Innsbruck (OTS) Seit sechs Jahren haben LH Günther Platter und LHStv. Ingrid Felipe VP und Grüne zur Koalition aneinandergekettet. Die Neuauflage von Schwarz-Grün 2018 hat vom Wohnen bis Transit viel versprochen: 2019 entscheidet über Sein oder Schein.
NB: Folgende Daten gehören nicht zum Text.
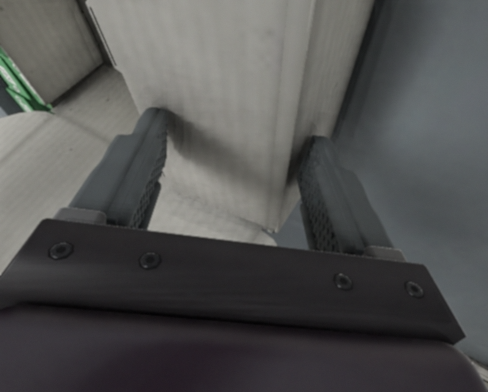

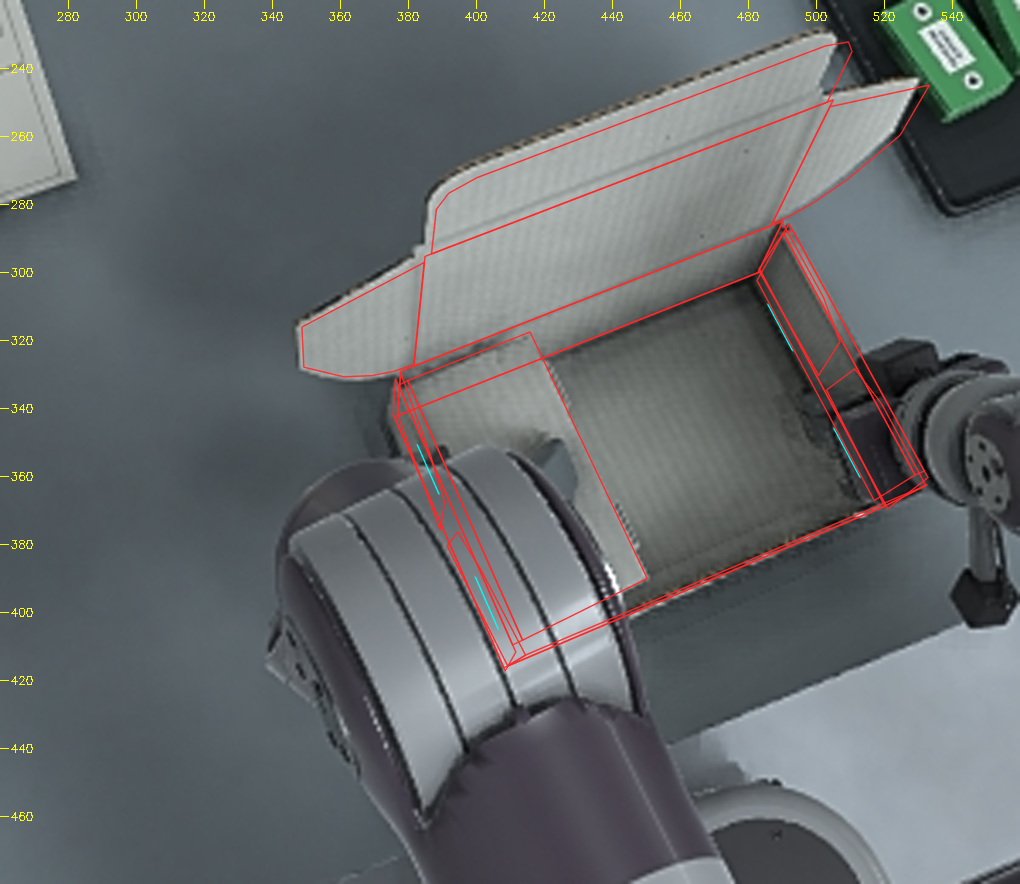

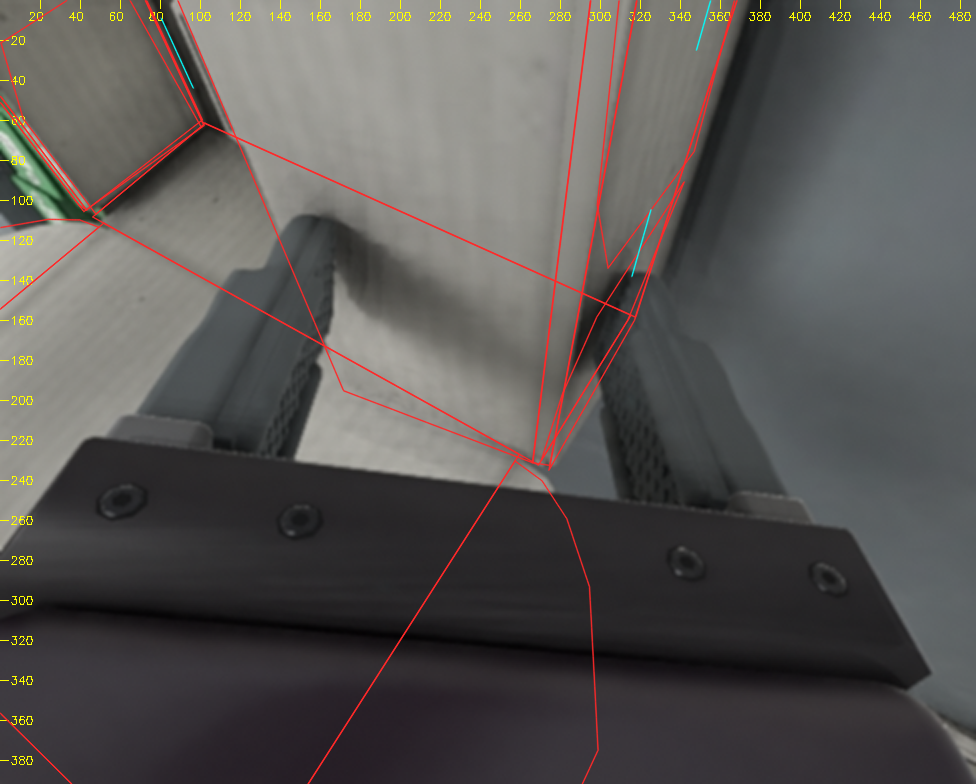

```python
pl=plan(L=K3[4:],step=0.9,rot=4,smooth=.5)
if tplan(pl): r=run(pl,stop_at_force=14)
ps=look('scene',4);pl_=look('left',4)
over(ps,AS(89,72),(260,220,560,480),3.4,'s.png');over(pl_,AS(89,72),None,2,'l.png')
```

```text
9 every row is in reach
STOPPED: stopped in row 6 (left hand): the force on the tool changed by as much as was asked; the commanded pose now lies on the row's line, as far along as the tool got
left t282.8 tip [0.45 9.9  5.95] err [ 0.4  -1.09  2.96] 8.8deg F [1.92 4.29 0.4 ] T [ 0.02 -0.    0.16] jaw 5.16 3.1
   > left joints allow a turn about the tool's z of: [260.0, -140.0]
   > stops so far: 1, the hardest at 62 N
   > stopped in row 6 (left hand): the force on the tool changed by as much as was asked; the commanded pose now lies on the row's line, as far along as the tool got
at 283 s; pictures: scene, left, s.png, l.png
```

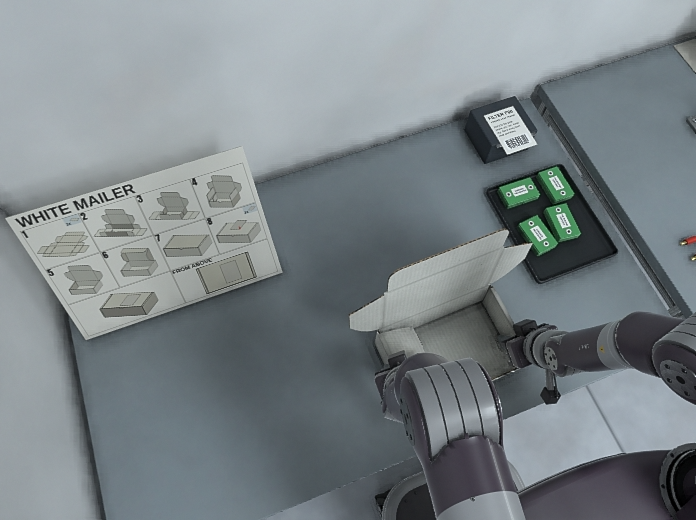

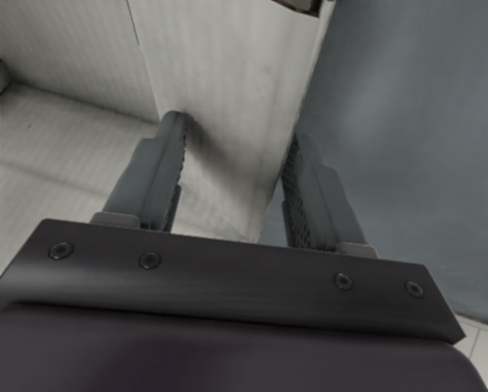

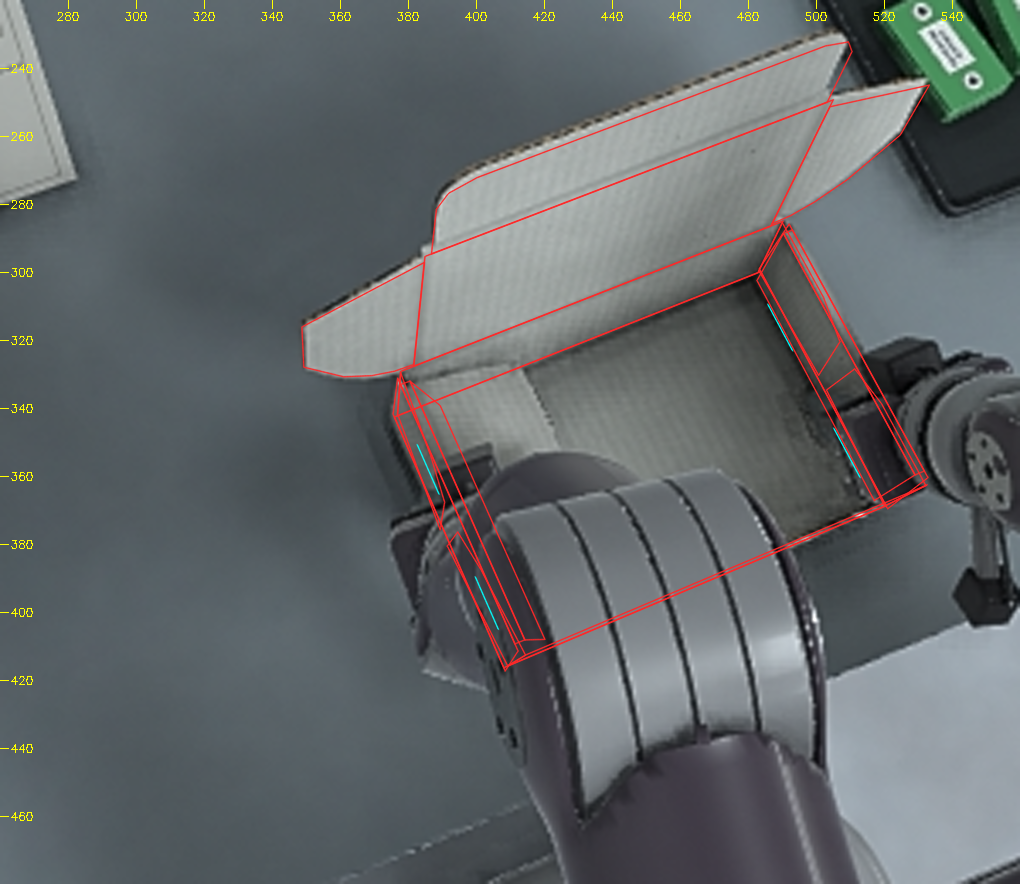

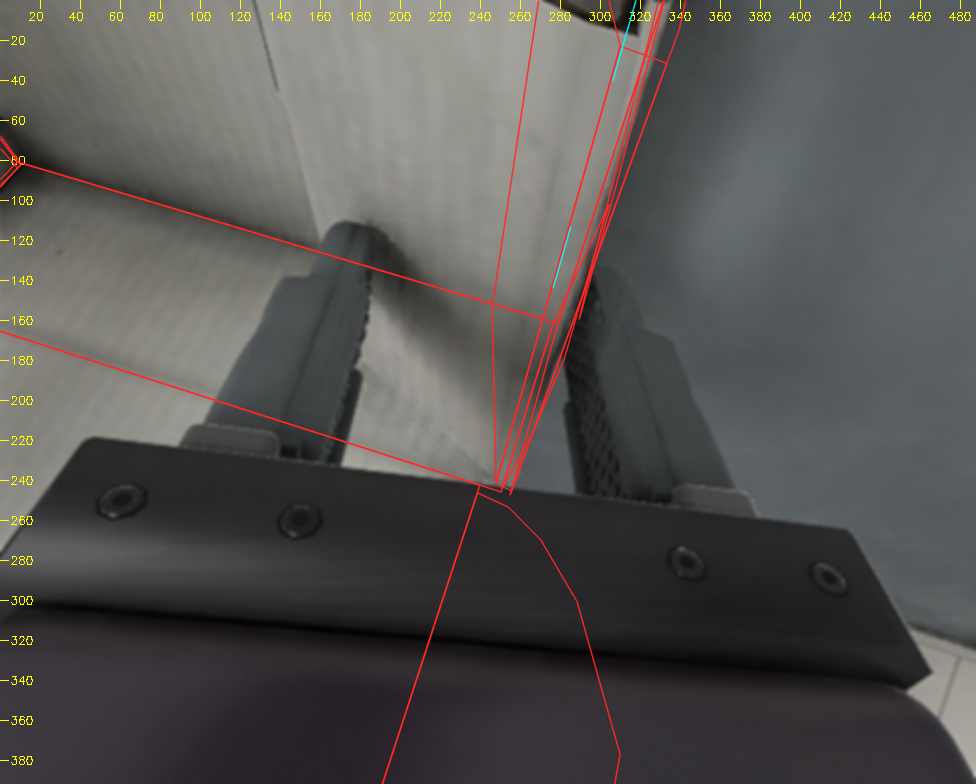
Die Landesregierung aus ÖVP und Grünen feierte sich gestern in ihrer Bilanz „Ein Jahr Schwarz-Grün II in Tirol“ als harmonische Reformkoalition. Seit mittlerweile sechs Jahren hat sie das Land in ihrer Hand. Vom Schwung, mit dem Schwarz-Grün I 2013 an den Start ging, war 2018 bei der Neuauflage nicht mehr viel zu spüren. Mehr vermittelte Schwarz-Grün II das Bild einer Zweckgemeinschaft einer per Urnengang gestärkten Volkspartei und einer grünen Riege, die Federn lassen musste.
Nicht nur der Wahlkampf, auch das Regierungsprogramm sowie nahezu das komplette erste Arbeitsjahr hatten die Teams von Landeshauptmann Günther Platter (VP) und LHStv. Ingrid Felipe (Grüne) den aktuell brennendsten Themen Wohnen und (Transit-)Verkehr gewidmet. Viel wurde hierzu versprochen, ein Grundsatzbeschluss reihte sich an den nächsten. Ob beim viel zitierten Paket, das mehr leistbares Wohnen bringen soll, oder dem Anti-Transit-Pakt, dessen Kern noch immer das Ziel der Begrenzung der Lkw-Fahrten auf eine Million Fahrten pro Jahr ist – in beiden Fällen steht Schwarz-Grün II schon in den nächsten Monaten vor dem Wahrheitsbeweis: Sein oder Schein?
Denn noch bis zum Herbst gilt es das, was bislang großteils lediglich als einfache Schlagzeile das Landhaus verließ, tatsächlich auch in die Umsetzung zu bringen. Das Bemühen ist Schwarz-Grün freilich nicht abzusprechen. Das neue Mietzinsbeihilfenmodell ist gut und die Zweckbindung der Wohnbauförderung löblich. Wie viel das 39 Punkte umfassende Wohnpaket jedoch wert ist, wird sich erst dann weisen, wenn auch die wahren Hämmer wie das Interessentenmodell im Baulandgrundverkehr oder die Freizeitwohnsitzabgabe in voller Härte in Gesetzesform gegossen und beschlossen sind. Ebenso verhält es sich beim Transit: Platter und Felipe können noch so viele Lkw-Blockabfertigungen ankündigen – wenn die Verschärfung des sektoralen Fahrverbotes und die Korridormaut nicht in vollem Umfang kommen, ist die Transit­politik gescheitert.
Spitals- und Pflegereform in allen Ehren, ein solides Budget obendrauf – letztlich gilt es Schwarz-Grün II am Ende der Legislaturperiode 2023 anhand zweier einfacher Parameter zu bewerten:
Ist der Transitverkehr zurückgegangen (und wenn ja, in welchem Ausmaß), und um wie viel ist das Wohnen in Tirol günstiger geworden? Die Regierung will an ihren Taten gemessen werden. Gut so. Nehmen wir sie beim Wort. Ausreden zählen dann nicht mehr. Sondern lediglich Ergebnisse.